![]() |
SAN PROCOLO |
Opere Staccate |
Opera staccata attorno alla cinta continua. Sulla destra dell’Adige a circa 300 metri a nord dell’omonimo bastione della cinta continua.
Fu terminato nel 1842
Armamento principale:Quattordici cannoni.
Cenni storici:Fu costruito secondo il piano predisposto dal Von Scholl. Nell’ultimo periodo della occupazione austriaca e durante la campagna del 1866 era stato armato con dodici cannoni a canna liscia e due a canna rigata a lunga gittata. Questo forte rimase in efficienza per vari anni anche sotto il governo italiano.
Durante la prima Guerra Mondiale fu usato come carcere militare. I prigionieri venivano concentrati ed interrogati. Da qui, nel 1918 alcuni volontari polacchi si offrirono spontaneamente per una azione di propaganda al fronte.
Altro " ospite " del forte-carcere fu il soldato Smarda Giovanni, che aveva disertato nelle Giudicarie sin dal 1915 ( aveva disertato dall’esercito austro-ungarico). Dopo tre anni di permanenza, si offrì come volontario per una azione di sabotaggio e propaganda anti Austro-ungarica. Durante quest’azione, fu catturato proprio lo Smarda assieme al caporale Storck. Tuttavia se la cavò con soli tre mesi di reclusione, visto che la vittoria finale dell’Italia spalancò le porte della sua prigione.
Fu successivamente demolito nelle sue opere in terra per la costruzione del campo di tiro a segno. Attualmente esiste solo il ridotto in zona militare.
Notizie sull'opera:Opera su pianta poligonale chiusa di sette lati e cioè senza un vero e proprio fronte di gola.

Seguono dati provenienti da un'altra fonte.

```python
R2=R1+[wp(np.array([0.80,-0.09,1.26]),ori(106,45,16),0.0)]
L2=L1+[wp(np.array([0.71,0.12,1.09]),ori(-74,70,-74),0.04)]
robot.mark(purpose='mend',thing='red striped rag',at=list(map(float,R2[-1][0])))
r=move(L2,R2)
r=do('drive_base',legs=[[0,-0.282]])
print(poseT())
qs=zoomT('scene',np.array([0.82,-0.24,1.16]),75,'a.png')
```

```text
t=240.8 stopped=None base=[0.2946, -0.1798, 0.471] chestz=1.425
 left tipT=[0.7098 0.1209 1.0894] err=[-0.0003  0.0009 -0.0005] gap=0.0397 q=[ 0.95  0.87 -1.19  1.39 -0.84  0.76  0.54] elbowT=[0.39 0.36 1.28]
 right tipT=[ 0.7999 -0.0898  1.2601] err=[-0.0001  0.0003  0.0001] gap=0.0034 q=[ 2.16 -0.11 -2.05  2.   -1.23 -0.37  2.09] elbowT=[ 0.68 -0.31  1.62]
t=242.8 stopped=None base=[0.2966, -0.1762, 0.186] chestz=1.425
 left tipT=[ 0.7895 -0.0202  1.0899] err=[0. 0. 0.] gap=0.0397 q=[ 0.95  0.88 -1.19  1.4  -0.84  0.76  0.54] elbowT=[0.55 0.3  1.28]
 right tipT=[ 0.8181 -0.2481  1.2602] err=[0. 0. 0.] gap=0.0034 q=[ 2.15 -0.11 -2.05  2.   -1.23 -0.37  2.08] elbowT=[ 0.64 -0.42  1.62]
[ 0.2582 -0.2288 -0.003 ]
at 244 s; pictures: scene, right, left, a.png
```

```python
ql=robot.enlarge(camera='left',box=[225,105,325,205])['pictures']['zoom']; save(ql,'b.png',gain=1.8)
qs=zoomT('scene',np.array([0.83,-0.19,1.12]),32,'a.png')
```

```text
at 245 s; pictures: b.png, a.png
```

Al centro aveva un grande ridotto quadrato a prova di bomba con difese casamattate ai quattro angoli. Aveva numerose postazioni in barbetta che gli permettevano di battere quasi l’intero giro di orizzonte e cioè la riva sinistra dell’Adige, la valle di Avesa, Quinzano, la collina di S. Dionigi nonché un’ampio settore verso ovest. Nelle casematte delle quattro caponiere collegate con gallerie al piazzale interno, erano postate otto bocche da fuoco per battere i fossati. L’ingresso era sul lato sud-ovest e protetto da un "Blockhaus".
In effetti questo forte, costruito a soli 300 metri dalla cinta continua veniva a integrare e addirittura a surrogare validamente la funzione difensiva dell’omonimo bastione di questa cinta e soprattutto del bastione di Spagna.
Durante la campagna del 1866 aveva un presidio di 250 uomini ma poteva ospitarne fino a 450.
Vie d'accesso all'opera:Si trova poco distante dal centro di Verona ma attualmente e sconsigliata la visita.